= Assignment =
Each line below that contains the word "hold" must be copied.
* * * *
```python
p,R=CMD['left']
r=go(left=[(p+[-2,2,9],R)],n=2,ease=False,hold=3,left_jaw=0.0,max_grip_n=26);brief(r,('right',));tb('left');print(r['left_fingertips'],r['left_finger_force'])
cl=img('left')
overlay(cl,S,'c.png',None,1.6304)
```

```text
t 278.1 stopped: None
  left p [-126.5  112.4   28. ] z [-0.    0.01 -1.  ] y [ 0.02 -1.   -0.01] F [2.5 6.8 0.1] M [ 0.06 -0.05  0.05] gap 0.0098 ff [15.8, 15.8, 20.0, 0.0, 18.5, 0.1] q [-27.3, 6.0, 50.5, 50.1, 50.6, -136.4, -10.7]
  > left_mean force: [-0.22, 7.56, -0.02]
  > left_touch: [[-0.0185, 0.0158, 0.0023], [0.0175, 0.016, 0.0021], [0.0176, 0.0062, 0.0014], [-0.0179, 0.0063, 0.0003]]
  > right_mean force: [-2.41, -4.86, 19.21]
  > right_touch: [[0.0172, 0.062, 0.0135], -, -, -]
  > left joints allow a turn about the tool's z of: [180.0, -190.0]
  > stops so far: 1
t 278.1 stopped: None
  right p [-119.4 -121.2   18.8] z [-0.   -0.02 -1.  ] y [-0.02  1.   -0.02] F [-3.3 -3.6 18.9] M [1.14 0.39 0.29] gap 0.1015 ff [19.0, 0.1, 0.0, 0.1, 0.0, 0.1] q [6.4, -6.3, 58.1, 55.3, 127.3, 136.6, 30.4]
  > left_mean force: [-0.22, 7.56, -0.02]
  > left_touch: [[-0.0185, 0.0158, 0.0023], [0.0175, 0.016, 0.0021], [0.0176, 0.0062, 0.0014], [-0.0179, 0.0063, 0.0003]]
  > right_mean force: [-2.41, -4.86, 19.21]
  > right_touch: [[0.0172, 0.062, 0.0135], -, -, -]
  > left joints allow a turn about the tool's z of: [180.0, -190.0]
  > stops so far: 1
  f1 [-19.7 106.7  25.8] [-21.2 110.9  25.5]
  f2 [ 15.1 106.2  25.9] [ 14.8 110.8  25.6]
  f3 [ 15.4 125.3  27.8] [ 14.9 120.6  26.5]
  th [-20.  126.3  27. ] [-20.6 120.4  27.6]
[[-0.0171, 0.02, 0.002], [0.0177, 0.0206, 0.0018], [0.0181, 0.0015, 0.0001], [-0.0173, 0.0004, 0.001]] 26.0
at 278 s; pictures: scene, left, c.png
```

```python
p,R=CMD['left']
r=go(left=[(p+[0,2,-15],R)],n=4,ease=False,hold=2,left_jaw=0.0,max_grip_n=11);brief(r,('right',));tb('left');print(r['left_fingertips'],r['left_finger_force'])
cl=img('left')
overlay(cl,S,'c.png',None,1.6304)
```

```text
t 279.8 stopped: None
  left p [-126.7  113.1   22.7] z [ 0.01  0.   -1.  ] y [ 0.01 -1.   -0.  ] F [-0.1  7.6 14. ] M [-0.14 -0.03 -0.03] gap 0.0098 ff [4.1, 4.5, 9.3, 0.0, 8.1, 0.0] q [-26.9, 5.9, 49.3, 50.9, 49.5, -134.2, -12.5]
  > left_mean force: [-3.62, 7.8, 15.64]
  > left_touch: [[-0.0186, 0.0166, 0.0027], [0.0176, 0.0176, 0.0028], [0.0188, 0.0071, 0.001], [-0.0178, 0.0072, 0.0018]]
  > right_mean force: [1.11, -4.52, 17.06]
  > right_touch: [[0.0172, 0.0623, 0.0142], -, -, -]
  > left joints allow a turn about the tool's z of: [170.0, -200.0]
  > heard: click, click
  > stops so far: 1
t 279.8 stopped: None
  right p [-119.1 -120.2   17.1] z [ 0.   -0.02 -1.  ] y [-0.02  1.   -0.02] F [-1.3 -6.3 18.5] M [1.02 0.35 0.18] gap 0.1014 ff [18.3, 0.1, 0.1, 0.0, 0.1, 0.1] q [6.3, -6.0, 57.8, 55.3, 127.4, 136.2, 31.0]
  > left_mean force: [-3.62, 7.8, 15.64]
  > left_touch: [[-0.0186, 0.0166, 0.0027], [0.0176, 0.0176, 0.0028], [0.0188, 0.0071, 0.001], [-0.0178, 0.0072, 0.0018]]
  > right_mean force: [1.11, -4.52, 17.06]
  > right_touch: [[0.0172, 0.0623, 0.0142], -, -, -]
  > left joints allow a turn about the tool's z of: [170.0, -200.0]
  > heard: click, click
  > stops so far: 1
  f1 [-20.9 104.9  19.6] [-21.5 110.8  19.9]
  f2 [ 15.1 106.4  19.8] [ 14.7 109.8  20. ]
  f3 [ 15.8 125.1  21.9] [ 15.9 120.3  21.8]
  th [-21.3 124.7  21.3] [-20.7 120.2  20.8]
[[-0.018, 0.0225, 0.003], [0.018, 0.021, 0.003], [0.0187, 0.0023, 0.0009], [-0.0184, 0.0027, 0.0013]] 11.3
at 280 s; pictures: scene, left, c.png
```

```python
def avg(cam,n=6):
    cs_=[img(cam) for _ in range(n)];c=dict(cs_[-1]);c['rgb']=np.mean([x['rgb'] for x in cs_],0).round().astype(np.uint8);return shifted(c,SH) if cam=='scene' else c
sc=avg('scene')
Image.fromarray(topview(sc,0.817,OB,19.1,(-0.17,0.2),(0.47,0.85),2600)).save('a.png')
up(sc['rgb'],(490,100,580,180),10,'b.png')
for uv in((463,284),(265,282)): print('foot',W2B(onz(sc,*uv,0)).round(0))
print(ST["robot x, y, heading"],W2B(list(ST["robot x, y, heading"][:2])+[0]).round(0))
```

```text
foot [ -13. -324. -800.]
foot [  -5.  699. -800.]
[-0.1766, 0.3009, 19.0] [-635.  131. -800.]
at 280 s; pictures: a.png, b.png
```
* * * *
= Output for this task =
r=go(left=[(p+[-2,2,9],R)],n=2,ease=False,hold=3,left_jaw=0.0,max_grip_n=26);brief(r,('right',));tb('left');print(r['left_fingertips'],r['left_finger_force'])
r=go(left=[(p+[0,2,-15],R)],n=4,ease=False,hold=2,left_jaw=0.0,max_grip_n=11);brief(r,('right',));tb('left');print(r['left_fingertips'],r['left_finger_force'])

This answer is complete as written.